INCENP Le plasmide d'activation CRISPR (h) offre une approche ciblée et non destructive pour réguler à la hausse l'expression endogène de INCENP sans modifier la séquence d'ADN sous-jacente.
INCENP Le plasmide d'activation CRISPR (h) est un système SAM (synergistic activation mediator) à trois plasmides conçu pour une régulation à la hausse hautement efficace et spécifique du locus INCENP dans des lignées cellulaires humaines. Le système s'articule autour d'une Cas9 catalytiquement inactive (dCas9) portant deux mutations inactivantes (D10A et N863A) qui éliminent l'activité nucléase tout en préservant la liaison à l'ADN. Cette dCas9 est fusionnée à VP64, un puissant activateur transcriptionnel, et est co-exprimée avec un gène de résistance à la blasticidine pour la sélection. Le deuxième plasmide code pour la protéine de fusion MS2-p65-HSF1, un complexe activateur secondaire qui agit de concert avec dCas9-VP64, ainsi qu'un gène de résistance à l'hygromycine. Le troisième plasmide code pour un ARN guide (sgRNA) de 20 nt spécifique de la cible, fusionné à deux aptamères d'ARN MS2 qui recrutent le complexe MS2-p65-HSF1 vers le site d'activation, accompagné d'un gène de résistance à la puromycine. Les trois plasmides sont délivrés dans un rapport massique de 1:1:1 pour une expression équilibrée de tous les composants du système.

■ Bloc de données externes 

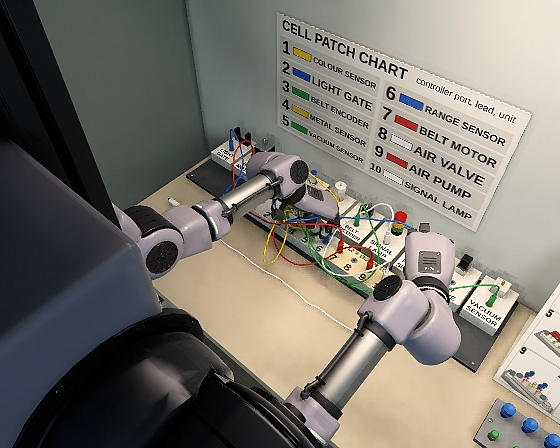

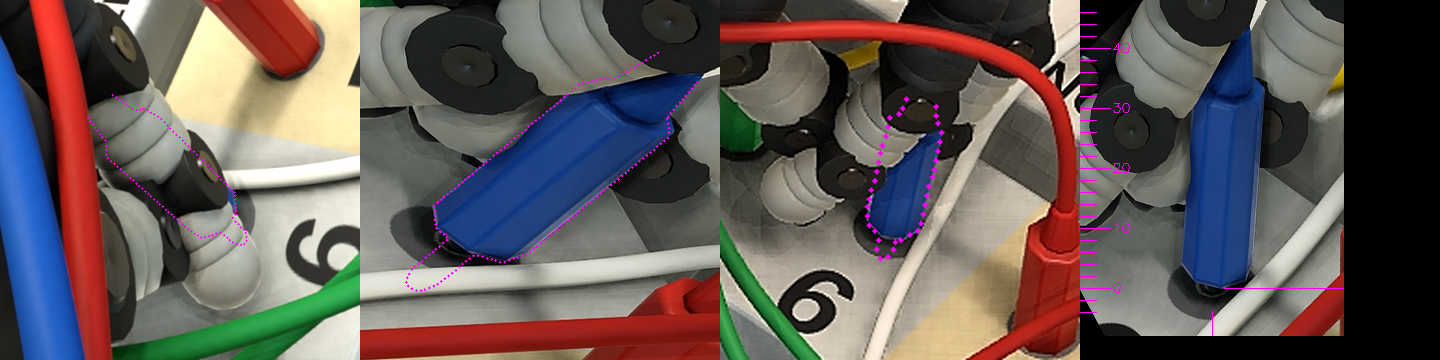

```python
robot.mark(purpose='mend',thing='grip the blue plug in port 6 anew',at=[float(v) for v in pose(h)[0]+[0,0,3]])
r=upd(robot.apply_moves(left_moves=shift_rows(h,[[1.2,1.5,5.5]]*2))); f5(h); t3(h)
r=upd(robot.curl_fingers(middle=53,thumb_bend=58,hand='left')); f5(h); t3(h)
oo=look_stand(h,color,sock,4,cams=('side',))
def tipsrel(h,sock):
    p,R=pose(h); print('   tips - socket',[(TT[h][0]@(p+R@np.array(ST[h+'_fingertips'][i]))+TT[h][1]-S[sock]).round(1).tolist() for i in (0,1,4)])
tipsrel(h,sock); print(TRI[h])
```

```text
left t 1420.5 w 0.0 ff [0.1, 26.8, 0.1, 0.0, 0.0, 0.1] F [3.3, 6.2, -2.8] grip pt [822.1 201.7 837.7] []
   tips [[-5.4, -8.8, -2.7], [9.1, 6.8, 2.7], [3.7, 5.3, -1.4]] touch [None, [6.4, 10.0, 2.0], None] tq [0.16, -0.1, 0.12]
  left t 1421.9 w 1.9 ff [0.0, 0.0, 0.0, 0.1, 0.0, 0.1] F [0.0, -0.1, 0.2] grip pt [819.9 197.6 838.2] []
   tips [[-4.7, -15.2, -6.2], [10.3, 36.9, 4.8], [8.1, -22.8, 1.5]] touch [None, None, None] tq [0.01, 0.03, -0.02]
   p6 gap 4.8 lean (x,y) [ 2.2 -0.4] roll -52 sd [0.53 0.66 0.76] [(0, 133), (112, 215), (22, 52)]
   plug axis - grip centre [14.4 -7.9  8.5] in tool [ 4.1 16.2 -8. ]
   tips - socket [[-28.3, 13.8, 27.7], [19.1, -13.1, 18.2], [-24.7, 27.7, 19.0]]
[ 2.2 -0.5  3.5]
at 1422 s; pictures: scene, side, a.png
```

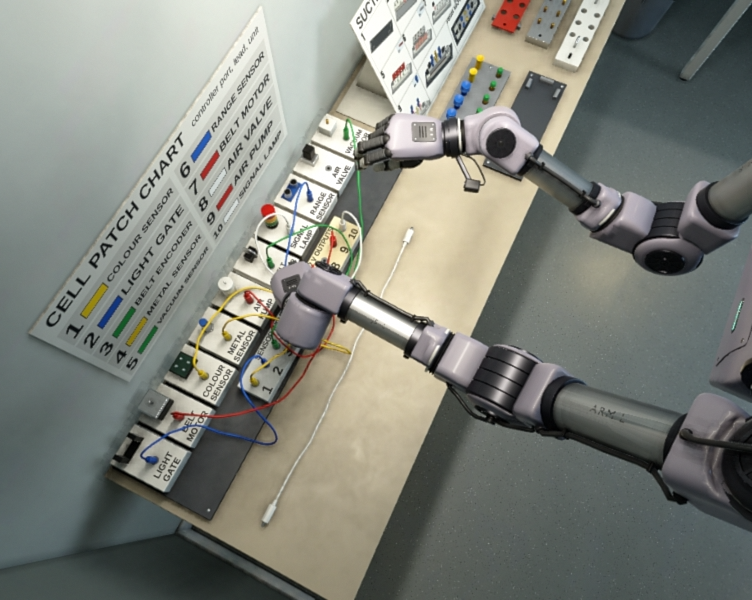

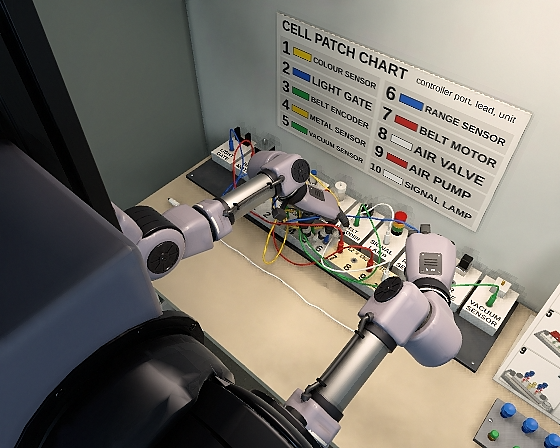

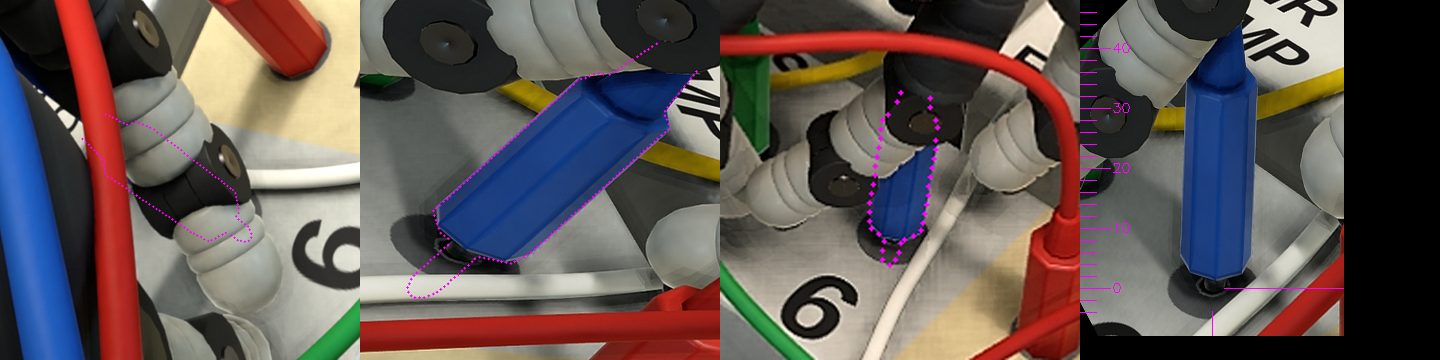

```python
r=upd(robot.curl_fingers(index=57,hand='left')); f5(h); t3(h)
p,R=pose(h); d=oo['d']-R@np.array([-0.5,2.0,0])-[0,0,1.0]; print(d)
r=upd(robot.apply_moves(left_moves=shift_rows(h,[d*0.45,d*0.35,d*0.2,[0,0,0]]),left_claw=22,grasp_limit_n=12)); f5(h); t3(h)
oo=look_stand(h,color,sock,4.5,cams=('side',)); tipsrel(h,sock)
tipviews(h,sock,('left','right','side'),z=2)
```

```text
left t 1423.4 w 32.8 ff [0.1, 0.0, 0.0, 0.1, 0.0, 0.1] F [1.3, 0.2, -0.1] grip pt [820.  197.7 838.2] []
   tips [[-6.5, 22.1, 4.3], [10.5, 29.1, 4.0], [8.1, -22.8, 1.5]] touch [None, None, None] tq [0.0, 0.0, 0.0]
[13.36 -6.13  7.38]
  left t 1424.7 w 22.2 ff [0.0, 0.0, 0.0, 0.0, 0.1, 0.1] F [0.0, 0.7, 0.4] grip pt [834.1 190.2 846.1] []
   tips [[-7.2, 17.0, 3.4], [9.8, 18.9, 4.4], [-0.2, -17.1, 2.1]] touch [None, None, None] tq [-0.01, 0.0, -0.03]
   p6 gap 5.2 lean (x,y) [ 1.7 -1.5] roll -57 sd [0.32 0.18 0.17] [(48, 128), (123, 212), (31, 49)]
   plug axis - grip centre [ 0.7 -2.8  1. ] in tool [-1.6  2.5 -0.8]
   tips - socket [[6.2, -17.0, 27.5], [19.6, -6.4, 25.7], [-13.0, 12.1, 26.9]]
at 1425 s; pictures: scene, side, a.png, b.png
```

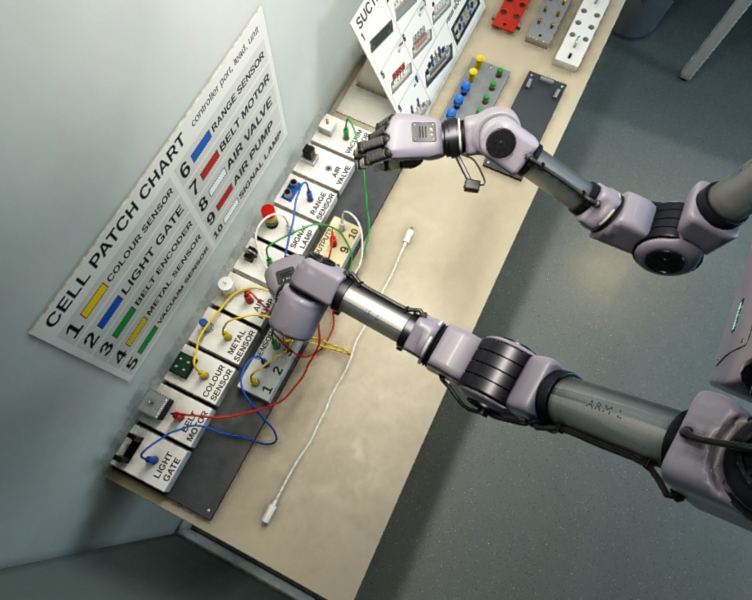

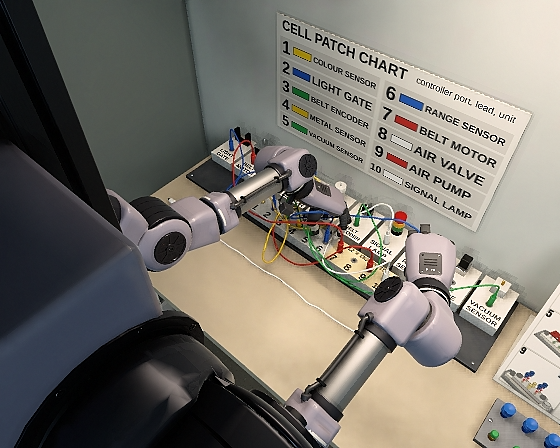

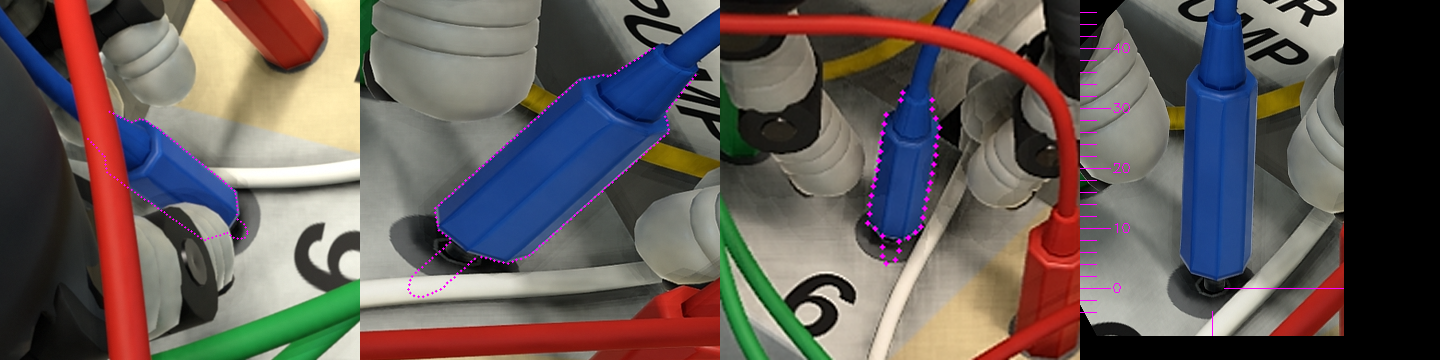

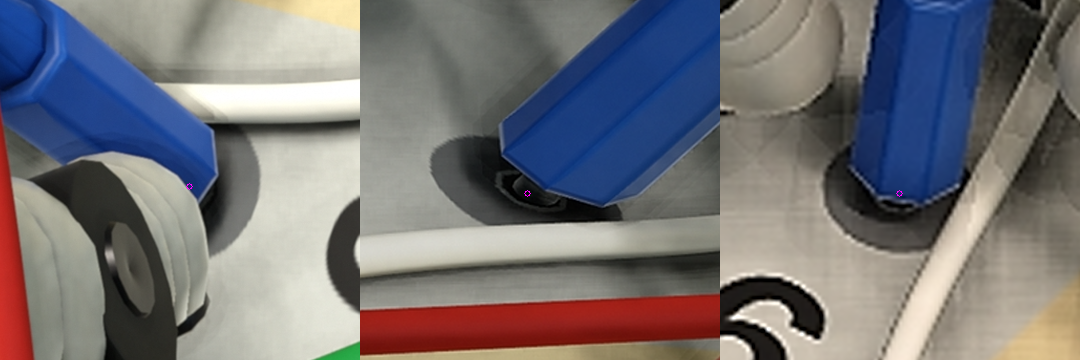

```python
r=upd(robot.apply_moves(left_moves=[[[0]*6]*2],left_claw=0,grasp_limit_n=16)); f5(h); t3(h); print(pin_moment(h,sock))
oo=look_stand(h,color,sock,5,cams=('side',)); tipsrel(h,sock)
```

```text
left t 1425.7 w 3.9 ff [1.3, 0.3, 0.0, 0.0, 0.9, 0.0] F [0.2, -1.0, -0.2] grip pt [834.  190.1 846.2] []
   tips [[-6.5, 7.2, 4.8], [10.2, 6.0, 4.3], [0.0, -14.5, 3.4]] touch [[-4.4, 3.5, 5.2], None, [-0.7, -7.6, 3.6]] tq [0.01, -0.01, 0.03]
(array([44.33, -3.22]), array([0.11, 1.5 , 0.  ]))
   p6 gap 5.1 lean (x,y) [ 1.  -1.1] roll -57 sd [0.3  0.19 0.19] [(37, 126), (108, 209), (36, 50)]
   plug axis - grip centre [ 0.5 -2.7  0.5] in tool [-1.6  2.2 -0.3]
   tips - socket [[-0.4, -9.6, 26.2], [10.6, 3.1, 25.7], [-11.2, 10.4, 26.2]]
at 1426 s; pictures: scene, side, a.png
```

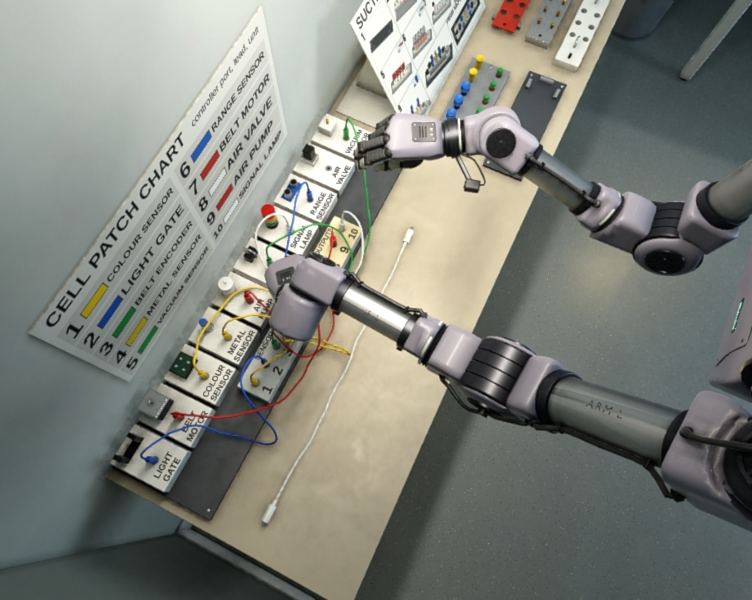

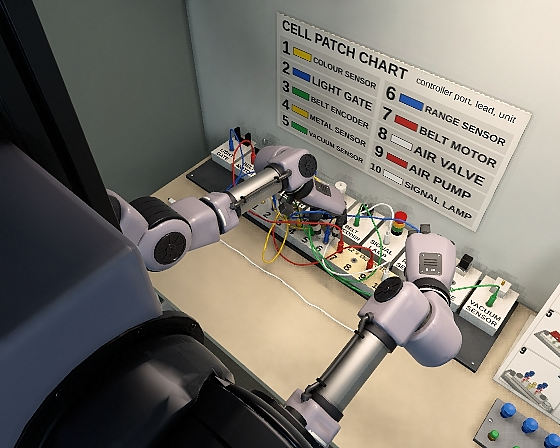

Une fois assemblé au locus cible, le complexe SAM se lie à environ 200 pb en amont du site de départ de la transcription INCENP, où VP64, p65 et HSF1 agissent de concert pour recruter la machinerie transcriptionnelle et induire une régulation à la hausse de l'expression endogène de INCENP. Contrairement à Cas9, qui possède une activité nucléase, dCas9 n'introduit pas de cassures double brin ni ne modifie la séquence génomique, préservant ainsi le locus INCENP natif et permettant l'étude des réponses transcriptionnelles dépendantes de INCENP au niveau du locus endogène, ce qui en fait un outil précieux pour les études fonctionnelles, l'identification de gènes cibles et la modélisation de la restauration de la voie INCENP dans les cellules tumorales présentant une expression de INCENP silencée ou réduite.
Réservé à la recherche. N'est pas destiné à un usage diagnostique ou thérapeutique.